For more than a century, the U.S. Food and Drug Administration has been a global leader in advancing medical cures, but in recent years, its regulatory framework has become an obstacle to innovation. Cumbersome requirements, poor communication and regulatory creep have made the United States less competitive in the global race for new drugs and treatments. Meanwhile, countries such as Australia and China, with more streamlined regulations, have become go-to destinations for clinical trials and early drug testing. The shift poses a risk not just to U.S. competitiveness but also to national security. To address it, the FDA must modernize.

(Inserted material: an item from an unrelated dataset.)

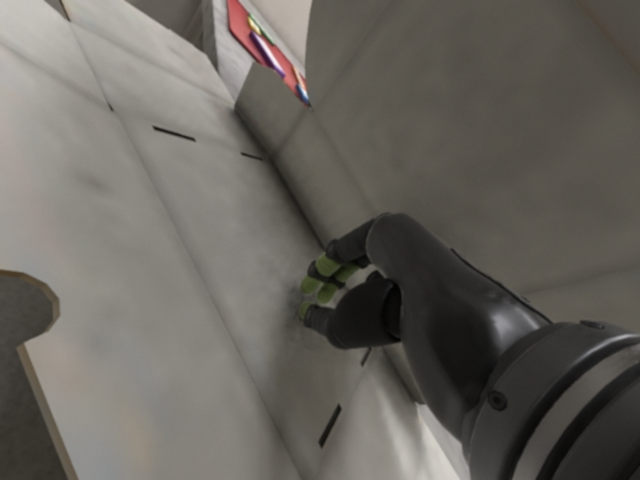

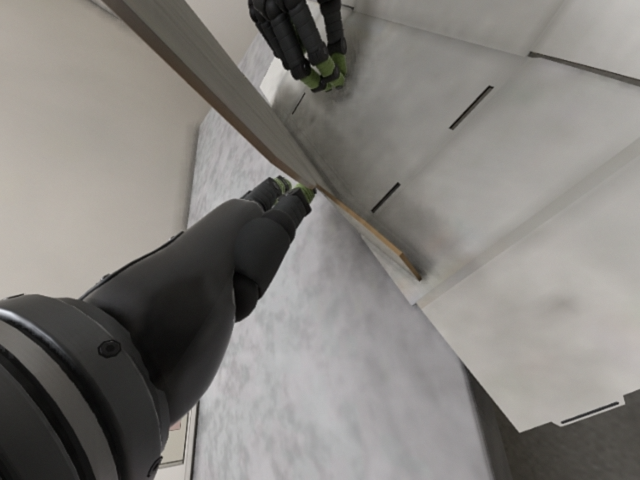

That’s why I have just announced a pilot program that can slash the FDA’s drug review time from 10 to 12 months to just one to two months. The program will make use of the idle time during clinical trials — time needed to see how the drug in question performs. Instead of submitting all the data at the end of a trial, qualifying manufacturers will be able to submit most elements of the application — including manufacturing details and drug labeling — while the trial is underway. The FDA will be able to review the early data and resolve any issues with the manufacturer at that time. Once the trial concludes, final data will be submitted. Then there will be about one month of FDA review, followed by a focused, one-day meeting with FDA scientists to reach a decision. This split-submission approach is entirely feasible — as shown by its success during Operation Warp Speed at the start of the covid-19 pandemic.
This novel program tackles a common pain point voiced during my national listening tour: inaccessibility of FDA reviewers for clarifying questions. Pharmaceutical CEOs repeatedly told me a simple 15-minute call with their reviewer could save months of wasted work. Our new program adopts a real-time communication model, eliminating guesswork. No more mind-reading; drug developers will get straight answers when they’re needed.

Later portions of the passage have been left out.